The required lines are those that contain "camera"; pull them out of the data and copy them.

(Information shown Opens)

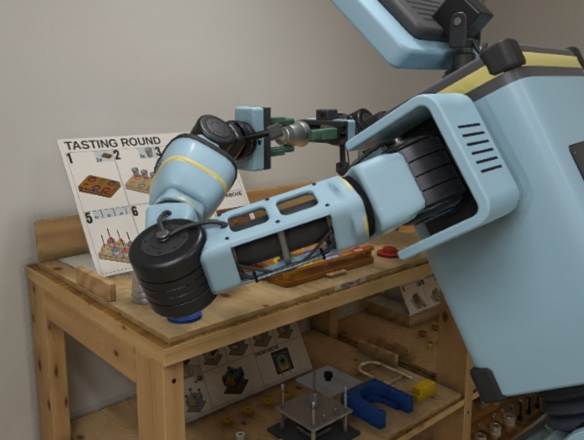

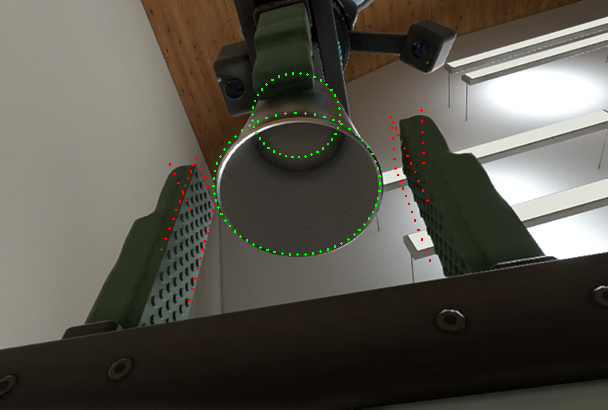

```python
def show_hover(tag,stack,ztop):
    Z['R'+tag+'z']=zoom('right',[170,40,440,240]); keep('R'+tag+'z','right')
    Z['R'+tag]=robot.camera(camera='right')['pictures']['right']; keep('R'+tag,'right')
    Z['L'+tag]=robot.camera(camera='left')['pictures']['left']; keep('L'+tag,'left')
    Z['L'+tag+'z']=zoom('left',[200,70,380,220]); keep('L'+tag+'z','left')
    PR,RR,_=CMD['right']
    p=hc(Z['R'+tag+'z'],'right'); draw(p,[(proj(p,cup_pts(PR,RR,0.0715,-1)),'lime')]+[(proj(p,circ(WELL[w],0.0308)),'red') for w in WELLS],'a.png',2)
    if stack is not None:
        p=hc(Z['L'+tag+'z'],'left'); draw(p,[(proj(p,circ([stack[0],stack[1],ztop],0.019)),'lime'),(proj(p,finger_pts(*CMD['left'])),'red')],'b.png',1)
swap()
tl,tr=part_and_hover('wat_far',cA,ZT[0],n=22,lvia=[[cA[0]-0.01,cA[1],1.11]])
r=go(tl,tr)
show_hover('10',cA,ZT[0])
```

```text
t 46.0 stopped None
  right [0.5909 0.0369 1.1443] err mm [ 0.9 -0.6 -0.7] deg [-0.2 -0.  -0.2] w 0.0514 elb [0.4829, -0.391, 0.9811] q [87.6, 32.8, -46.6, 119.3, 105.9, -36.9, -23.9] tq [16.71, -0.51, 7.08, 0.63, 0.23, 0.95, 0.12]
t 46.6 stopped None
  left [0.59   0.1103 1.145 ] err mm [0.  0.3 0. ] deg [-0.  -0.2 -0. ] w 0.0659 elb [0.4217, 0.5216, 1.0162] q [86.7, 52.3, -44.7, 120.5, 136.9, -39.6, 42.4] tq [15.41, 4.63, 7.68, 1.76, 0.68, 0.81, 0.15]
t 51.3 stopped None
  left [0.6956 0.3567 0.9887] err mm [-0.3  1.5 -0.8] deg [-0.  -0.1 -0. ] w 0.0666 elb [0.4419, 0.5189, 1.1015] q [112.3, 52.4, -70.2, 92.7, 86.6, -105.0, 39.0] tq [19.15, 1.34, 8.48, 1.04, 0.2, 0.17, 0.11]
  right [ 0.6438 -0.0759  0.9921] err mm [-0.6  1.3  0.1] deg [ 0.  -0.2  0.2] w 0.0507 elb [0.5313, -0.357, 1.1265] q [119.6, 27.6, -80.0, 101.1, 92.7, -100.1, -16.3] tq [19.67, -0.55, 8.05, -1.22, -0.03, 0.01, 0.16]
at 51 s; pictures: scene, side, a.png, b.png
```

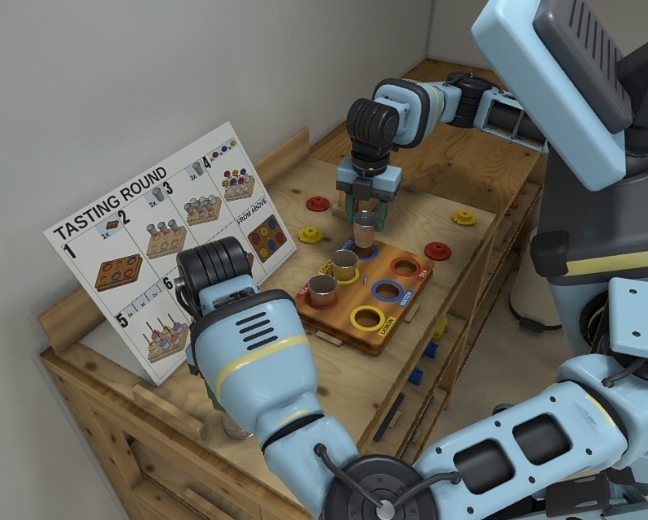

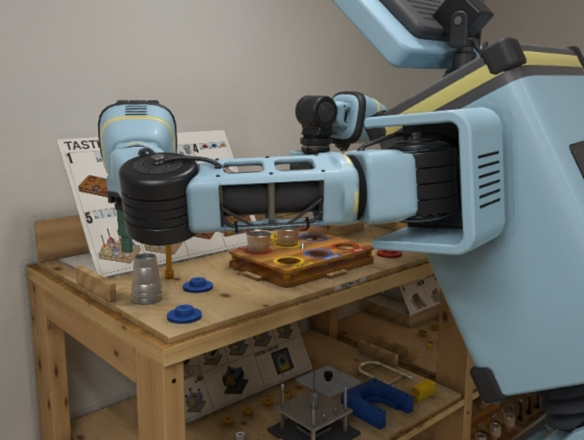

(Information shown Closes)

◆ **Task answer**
    Z['R'+tag]=robot.camera(camera='right')['pictures']['right']; keep('R'+tag,'right')
    Z['L'+tag]=robot.camera(camera='left')['pictures']['left']; keep('L'+tag,'left')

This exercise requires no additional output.